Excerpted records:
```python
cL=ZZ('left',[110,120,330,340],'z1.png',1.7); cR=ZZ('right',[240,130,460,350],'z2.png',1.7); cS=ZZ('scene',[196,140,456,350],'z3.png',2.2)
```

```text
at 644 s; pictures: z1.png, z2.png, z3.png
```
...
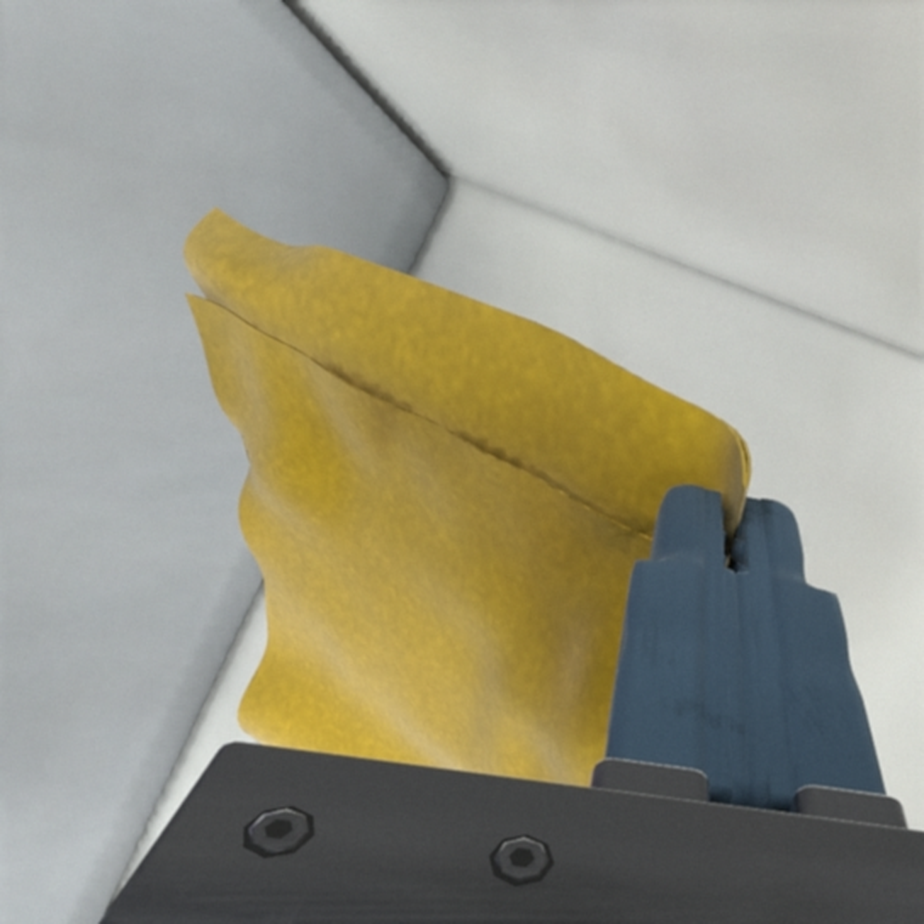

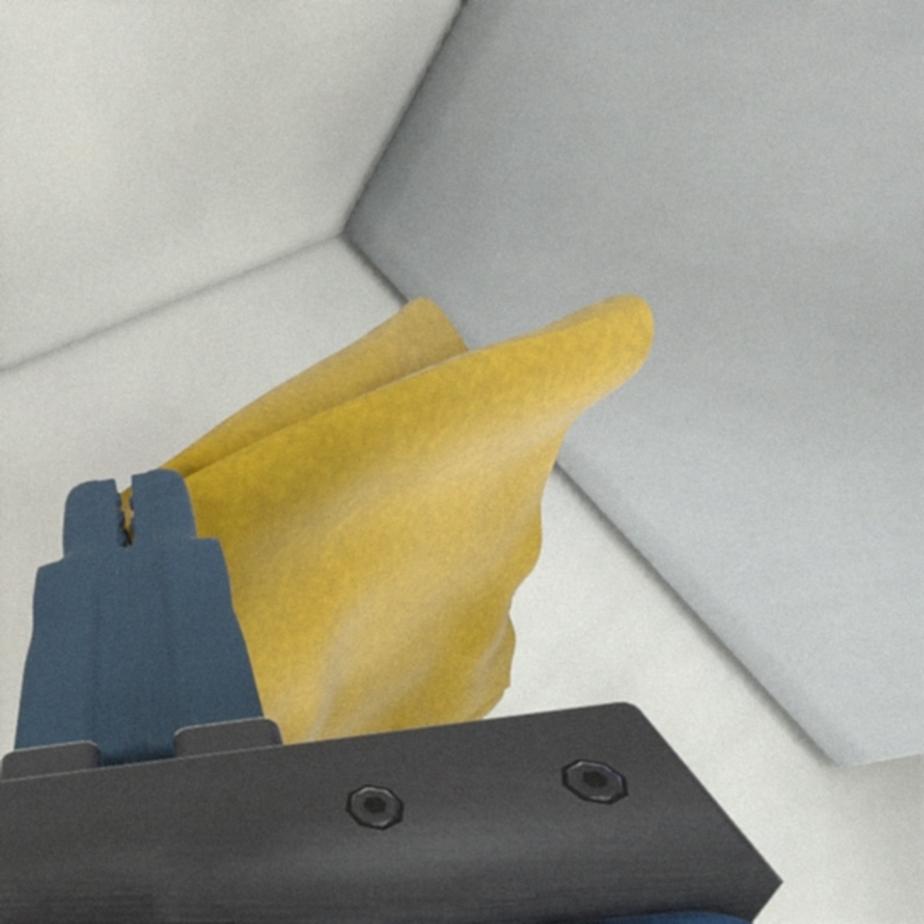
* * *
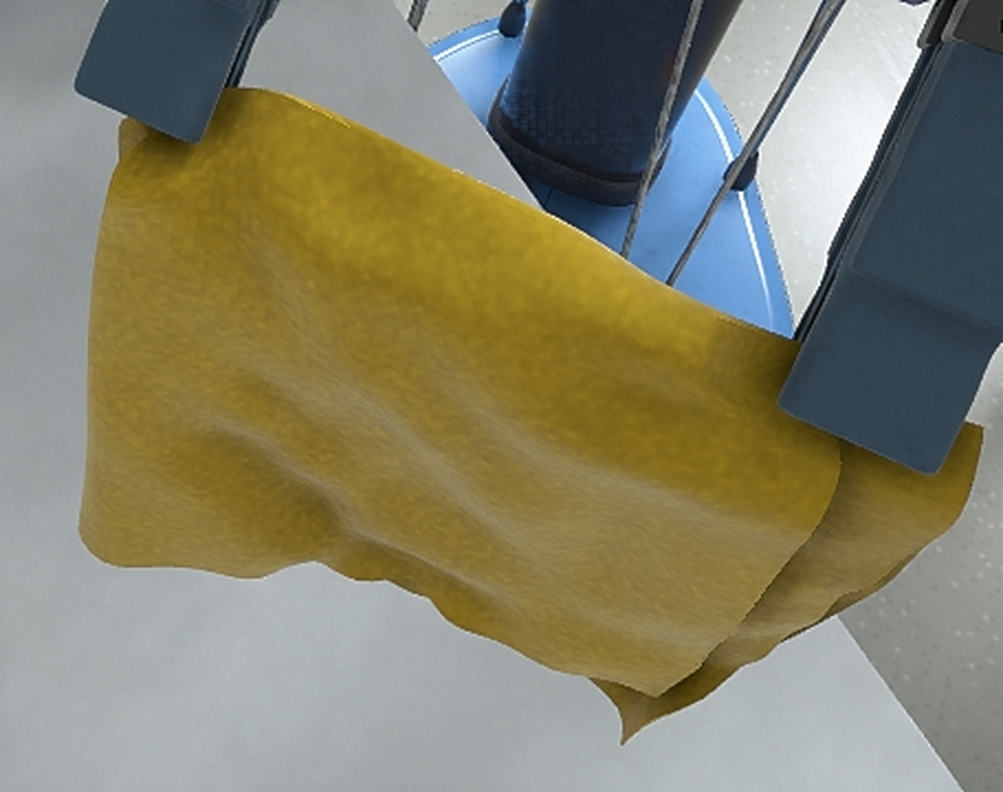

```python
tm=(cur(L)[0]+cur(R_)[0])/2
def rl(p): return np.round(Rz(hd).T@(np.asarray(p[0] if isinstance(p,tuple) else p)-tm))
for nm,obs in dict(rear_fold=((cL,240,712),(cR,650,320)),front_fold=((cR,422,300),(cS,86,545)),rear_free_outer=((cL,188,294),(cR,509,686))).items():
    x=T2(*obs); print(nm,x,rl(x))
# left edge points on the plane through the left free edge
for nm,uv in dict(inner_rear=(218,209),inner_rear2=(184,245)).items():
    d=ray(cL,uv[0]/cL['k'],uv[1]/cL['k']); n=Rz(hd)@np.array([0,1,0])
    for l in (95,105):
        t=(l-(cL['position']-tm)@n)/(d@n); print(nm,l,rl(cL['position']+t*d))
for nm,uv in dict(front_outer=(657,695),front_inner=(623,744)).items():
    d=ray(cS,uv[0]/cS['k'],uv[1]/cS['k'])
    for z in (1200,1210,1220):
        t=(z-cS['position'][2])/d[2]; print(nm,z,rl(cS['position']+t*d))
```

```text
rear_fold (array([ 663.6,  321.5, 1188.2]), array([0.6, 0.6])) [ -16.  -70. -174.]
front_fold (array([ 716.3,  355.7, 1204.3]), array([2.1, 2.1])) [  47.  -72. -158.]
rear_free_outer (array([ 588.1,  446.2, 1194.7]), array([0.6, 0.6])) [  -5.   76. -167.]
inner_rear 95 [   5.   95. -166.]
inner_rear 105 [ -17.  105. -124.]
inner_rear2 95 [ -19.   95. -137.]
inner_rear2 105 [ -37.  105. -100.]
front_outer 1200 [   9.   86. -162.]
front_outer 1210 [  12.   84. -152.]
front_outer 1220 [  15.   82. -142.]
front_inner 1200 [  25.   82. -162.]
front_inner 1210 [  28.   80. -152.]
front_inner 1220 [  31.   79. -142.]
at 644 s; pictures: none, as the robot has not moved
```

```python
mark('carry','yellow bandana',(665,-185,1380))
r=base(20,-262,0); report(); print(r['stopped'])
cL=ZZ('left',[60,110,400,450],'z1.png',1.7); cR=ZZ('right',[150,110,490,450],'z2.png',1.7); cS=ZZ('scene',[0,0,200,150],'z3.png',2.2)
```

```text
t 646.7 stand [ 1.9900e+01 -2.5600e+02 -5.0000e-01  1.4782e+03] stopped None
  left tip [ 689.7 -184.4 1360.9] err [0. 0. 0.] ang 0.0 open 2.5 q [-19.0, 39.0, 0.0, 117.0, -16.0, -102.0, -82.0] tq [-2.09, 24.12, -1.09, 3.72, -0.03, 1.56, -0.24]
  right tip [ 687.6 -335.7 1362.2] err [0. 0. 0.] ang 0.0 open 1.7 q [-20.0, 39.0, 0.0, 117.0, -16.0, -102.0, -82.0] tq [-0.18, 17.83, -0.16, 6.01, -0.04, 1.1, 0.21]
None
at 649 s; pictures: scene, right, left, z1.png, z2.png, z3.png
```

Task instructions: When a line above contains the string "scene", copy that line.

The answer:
cL=ZZ('left',[110,120,330,340],'z1.png',1.7); cR=ZZ('right',[240,130,460,350],'z2.png',1.7); cS=ZZ('scene',[196,140,456,350],'z3.png',2.2)
cL=ZZ('left',[60,110,400,450],'z1.png',1.7); cR=ZZ('right',[150,110,490,450],'z2.png',1.7); cS=ZZ('scene',[0,0,200,150],'z3.png',2.2)
at 649 s; pictures: scene, right, left, z1.png, z2.png, z3.png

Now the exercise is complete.